Kediri (21/12). Sekitar 500 santri Pondok Pesantren (Ponpes) Wali Barokah Kediri, bersama para santri dari pondok-pondok pesantren di Kota dan Kabupaten Kediri lainnya, mengikuti seminar kesehatan bertema Basic Life Support (BLS) atau Bantuan Hidup Dasar. Kegiatan tersebut digelar di gedung DMC Ponpes Wali Barokah, pada Selasa (16/12).
Acara tersebut menghadirkan narasumber dari Dinas Kesehatan Kota Kediri dan Forum Komunikasi Kesehatan Islam (FKKI). Kegiatan ini merupakan bagian dari rangkaian Road to MUSDA ke-7 LDII Kota Kediri, yang dijadwalkan berlangsung keesokan harinya dan akan dibuka langsung oleh Wali Kota Kediri. Seminar ini bertujuan membekali santri dengan pengetahuan dasar penanganan kegawatdaruratan medis, sebelum bantuan tenaga kesehatan tiba di lokasi.
Ketua DPD LDII Kota Kediri sekaligus Wakil Ketua Pondok Pesantren Wali Barokah Kediri, Agung Ryanto menegaskan pemahaman mengenai BLS sangat penting, karena berkaitan langsung dengan keselamatan jiwa, “Basic Life Support ini sebetulnya wajib diketahui semua orang. Ketika di lapangan kita menemui orang pingsan, henti jantung, atau kondisi darurat lainnya, harus tahu langkah pertama apa yang dilakukan sebelum tenaga medis datang,” ujarnya.
Menurut Agung Ryanto, santri dipilih sebagai peserta karena ke depan mereka akan terjun langsung ke tengah masyarakat sebagai mubaligh dan mubalighot. Dengan bekal tersebut, santri diharapkan memiliki keberanian dan kesiapsiagaan dalam menghadapi situasi darurat, “Harapan kami, santri-santri ini punya bekal pengetahuan dan keberanian untuk bertindak. Minimal bisa melindungi diri sendiri, dan lebih jauh bisa membantu orang lain dalam kondisi darurat,” tambahnya.

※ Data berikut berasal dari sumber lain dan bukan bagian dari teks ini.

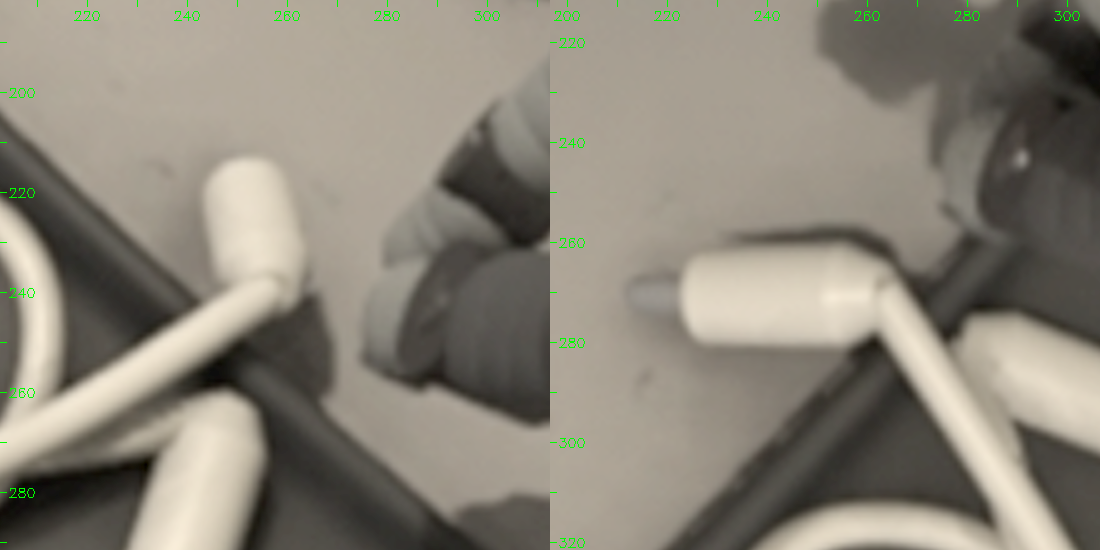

Sementara itu, narasumber dari Dinas Kesehatan Kota Kediri, Emmy Widiastuti, selaku promotor kesehatan, menjelaskan bahwa materi seminar tidak hanya berfokus pada BLS, tetapi juga mencakup Gerakan Masyarakat Hidup Sehat (Germas), “Kami ingin pesan kesehatan ini sampai ke lingkungan pondok pesantren. Tidak hanya soal pengobatan, tetapi lebih pada upaya promotif dan preventif untuk menekan angka kesakitan serta biaya pengobatan,” jelasnya.
Ia juga menyoroti tingginya kasus penyakit jantung yang sebenarnya dapat dicegah melalui pola hidup sehat. Karena jumlah peserta yang cukup besar, praktik BLS dilakukan secara terbatas melalui perwakilan peserta. Dalam kesempatan yang sama, Haris Setiawan Kusumaningratdari Balai Besar Kekarantinaan Kesehatan Surabaya menyampaikan pentingnya pembekalan BLS bagi santri, “Santri Wali Barokah ini nantinya akan ditugaskan ke berbagai daerah di seluruh Nusantara. Mereka memiliki potensi besar untuk menjadi edukator sekaligus promotor kesehatan masyarakat,” ungkapnya.

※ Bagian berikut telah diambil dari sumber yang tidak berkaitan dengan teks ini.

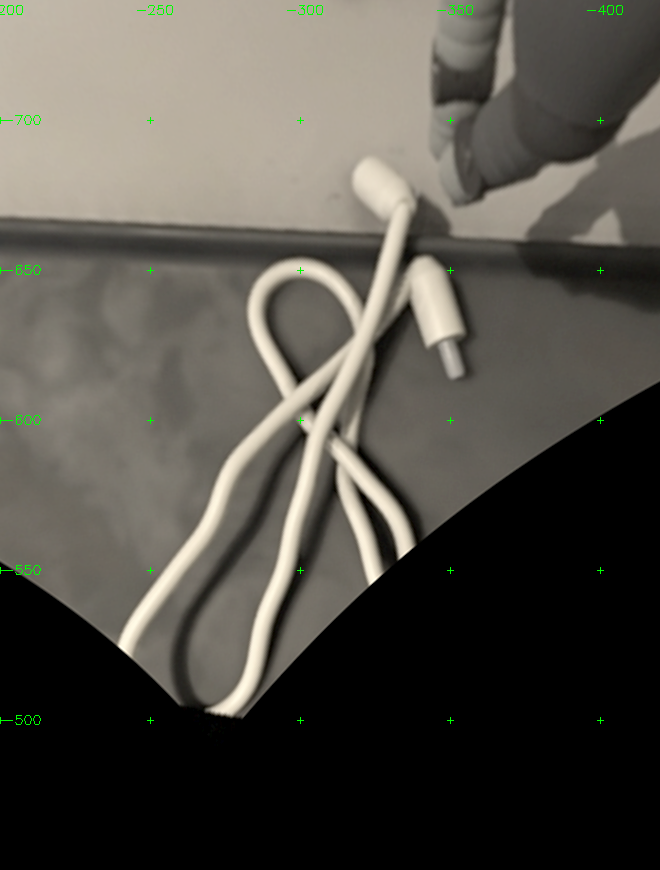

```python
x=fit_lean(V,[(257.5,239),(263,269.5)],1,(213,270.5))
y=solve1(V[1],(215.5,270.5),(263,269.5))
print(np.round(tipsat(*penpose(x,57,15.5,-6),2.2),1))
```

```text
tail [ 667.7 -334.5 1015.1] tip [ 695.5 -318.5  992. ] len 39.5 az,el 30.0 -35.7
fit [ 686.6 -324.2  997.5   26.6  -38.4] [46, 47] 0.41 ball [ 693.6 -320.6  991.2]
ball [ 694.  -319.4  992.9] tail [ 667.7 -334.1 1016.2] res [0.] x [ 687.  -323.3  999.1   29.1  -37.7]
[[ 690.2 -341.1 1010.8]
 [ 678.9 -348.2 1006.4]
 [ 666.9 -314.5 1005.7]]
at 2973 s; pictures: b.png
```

Ia menambahkan kejadian kegawatdaruratan kardiovaskular dapat terjadi kapan saja, dan di mana saja tanpa memandang usia. Oleh karena itu, kecepatan penanganan menjadi faktor penentu keselamatan, “Enam hingga sembilan menit pertama sangat menentukan keselamatan pasien. Semakin cepat pertolongan dasar diberikan, semakin besar peluang untuk selamat,” tegasnya.

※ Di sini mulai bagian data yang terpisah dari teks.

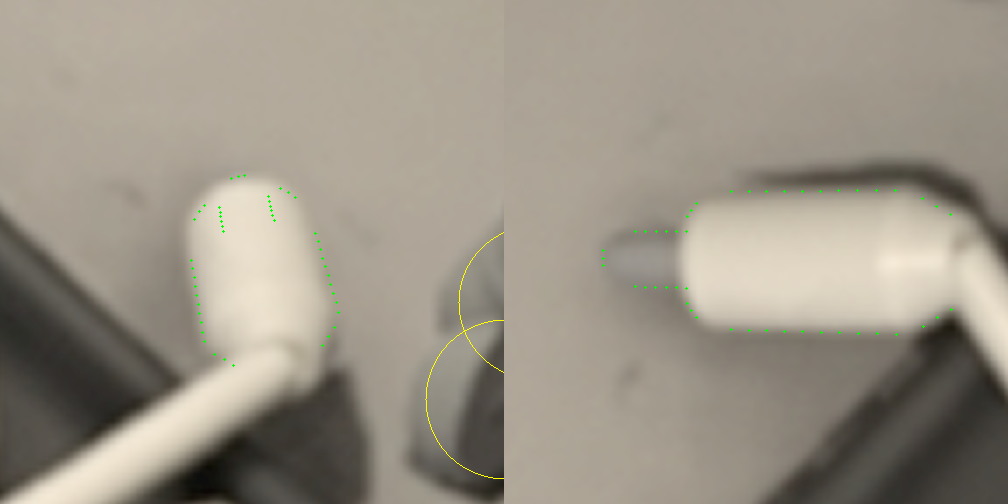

Dari sisi layanan kegawatdaruratan, Koordinator Layanan Gawat Darurat Medis 119 Dinas Kesehatan Kota Kediri, Andrianto, mengaitkan materi BLS dengan sistem layanan darurat yang telah tersedia di Kota Kediri, “Saat ini Kota Kediri memiliki layanan 112 yang terintegrasi. Jika berkaitan dengan kondisi medis, laporan akan langsung diteruskan ke 119 dan rumah sakit rujukan,” jelasnya.
Ia menyebutkan bahwa sejak layanan 112 diaktifkan, jumlah laporan kedaruratan meningkat hingga tiga kali lipat, menunjukkan tingginya kebutuhan masyarakat terhadap respons cepat, “Sebelum tenaga medis tiba di lokasi, kami berharap sudah ada masyarakat atau relawan yang memiliki kemampuan dasar BLS, sehingga masa emas penanganan tidak terlewat,” pungkasnya.